American journalist, music critic, and teacher

Allan Kozinn (born July 28, 1954) is an American journalist, music critic, and teacher.

Kozinn received bachelor's degrees in music and journalism from Syracuse University in 1976. He began freelancing as a critic and music feature writer for The New York Times in 1977 and joined the paper's staff in 1991. Before joining the Times, he was a contributing editor to High Fidelity and Keynote magazines, and a frequent contributor to Guitar Player, Keyboard, Pulse, and other publications.
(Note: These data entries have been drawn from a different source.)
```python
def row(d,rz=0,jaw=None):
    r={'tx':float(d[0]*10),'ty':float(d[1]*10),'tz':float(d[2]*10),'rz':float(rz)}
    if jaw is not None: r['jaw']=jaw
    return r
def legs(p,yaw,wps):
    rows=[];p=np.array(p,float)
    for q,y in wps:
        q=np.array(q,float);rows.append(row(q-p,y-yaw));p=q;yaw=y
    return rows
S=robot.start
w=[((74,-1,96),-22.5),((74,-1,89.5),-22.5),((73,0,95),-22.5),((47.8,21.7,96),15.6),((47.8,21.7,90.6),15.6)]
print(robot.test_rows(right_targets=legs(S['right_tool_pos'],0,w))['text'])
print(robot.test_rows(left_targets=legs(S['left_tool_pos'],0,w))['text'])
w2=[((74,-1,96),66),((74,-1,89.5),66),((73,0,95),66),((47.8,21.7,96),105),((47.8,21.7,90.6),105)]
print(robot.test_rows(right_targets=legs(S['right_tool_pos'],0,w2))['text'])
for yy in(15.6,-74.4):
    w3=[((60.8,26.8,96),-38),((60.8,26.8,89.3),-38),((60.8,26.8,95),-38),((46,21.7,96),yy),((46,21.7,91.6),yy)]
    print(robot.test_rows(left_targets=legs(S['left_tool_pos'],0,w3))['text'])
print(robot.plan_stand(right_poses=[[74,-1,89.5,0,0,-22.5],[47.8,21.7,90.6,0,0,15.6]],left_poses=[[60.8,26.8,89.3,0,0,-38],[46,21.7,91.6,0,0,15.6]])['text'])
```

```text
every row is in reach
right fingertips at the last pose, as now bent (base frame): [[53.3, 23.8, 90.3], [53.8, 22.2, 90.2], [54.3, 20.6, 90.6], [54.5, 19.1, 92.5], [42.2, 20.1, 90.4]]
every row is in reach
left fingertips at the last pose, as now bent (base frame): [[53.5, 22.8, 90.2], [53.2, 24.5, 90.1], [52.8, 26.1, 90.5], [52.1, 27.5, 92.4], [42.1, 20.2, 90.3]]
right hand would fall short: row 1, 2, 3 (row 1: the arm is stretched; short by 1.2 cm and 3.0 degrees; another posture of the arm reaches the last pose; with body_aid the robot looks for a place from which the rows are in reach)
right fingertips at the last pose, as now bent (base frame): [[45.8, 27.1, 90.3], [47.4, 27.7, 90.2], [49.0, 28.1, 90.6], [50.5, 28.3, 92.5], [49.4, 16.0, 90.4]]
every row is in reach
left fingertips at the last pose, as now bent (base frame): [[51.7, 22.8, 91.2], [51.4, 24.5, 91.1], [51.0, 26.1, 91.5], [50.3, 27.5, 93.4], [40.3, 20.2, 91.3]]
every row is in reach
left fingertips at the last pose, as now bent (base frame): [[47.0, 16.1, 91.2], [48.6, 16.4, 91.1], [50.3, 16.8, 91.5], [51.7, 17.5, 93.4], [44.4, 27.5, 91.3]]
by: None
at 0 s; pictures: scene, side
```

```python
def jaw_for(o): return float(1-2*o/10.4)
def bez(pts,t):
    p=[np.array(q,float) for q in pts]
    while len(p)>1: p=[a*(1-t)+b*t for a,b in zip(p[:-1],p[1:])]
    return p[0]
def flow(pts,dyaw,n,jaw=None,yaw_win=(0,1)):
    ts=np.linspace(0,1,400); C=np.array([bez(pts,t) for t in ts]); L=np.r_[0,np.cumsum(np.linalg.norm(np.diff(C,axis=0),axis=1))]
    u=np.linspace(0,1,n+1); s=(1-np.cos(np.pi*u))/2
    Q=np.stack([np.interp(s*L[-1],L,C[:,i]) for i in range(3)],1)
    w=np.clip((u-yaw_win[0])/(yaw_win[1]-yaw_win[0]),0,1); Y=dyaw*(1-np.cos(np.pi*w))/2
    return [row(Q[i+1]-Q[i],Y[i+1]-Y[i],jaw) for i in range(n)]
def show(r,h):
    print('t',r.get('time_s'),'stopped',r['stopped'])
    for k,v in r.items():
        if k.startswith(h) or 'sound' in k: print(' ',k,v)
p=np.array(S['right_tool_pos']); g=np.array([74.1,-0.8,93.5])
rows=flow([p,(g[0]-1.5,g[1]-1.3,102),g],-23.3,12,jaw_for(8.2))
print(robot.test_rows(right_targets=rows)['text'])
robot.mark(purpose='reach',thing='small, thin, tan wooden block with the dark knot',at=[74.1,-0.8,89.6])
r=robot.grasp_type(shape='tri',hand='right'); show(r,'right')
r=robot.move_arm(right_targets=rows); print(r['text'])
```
He was also the first music critic for The New York Observer.

Kozinn has written a number of books, including Guitar: The History, the Music, the Players (1984), Mischa Elman and the Romantic Style (1990), The Beatles (1995), Classical Music: A Critic's Guide to the 100 Most Important Recordings (2004), Got That Something: How the Beatles' I Want to Hold Your Hand Changed Everything (2014) and Spoleto 40 - Spoleto Festival USA 40 Years (2016). In 2014, Kozinn began working with researcher Adrian Sinclair on The McCartney Legacy, a multi-volume biography of Paul McCartney. Volume 1 was published in December 2022.

Kozinn joined the faculty of New York University in 2004, where, through 2014, he taught courses in music criticism, Baroque music, and the Beatles. He also taught a course in the history of musical interpretation at the Juilliard School.

In September 2012, The New York Times reassigned Kozinn from his former duties as a classical music critic to general cultural reporting, which caused controversy at the time. In December 2014, Kozinn left the Times, in a round of layoffs and buyouts at the newspaper. He moved to Portland, Maine, in 2015, and was the classical music critic at the Portland Press Herald from 2015 to 2020 and a freelance critic for the Times, The Wall Street Journal and The Washington Post. He is currently a co-host of the video podcast Things We Said Today - A Beatles Video Podcast.

Kozinn is married to the writer Paula Brochu. The couple resides in Portland, Maine.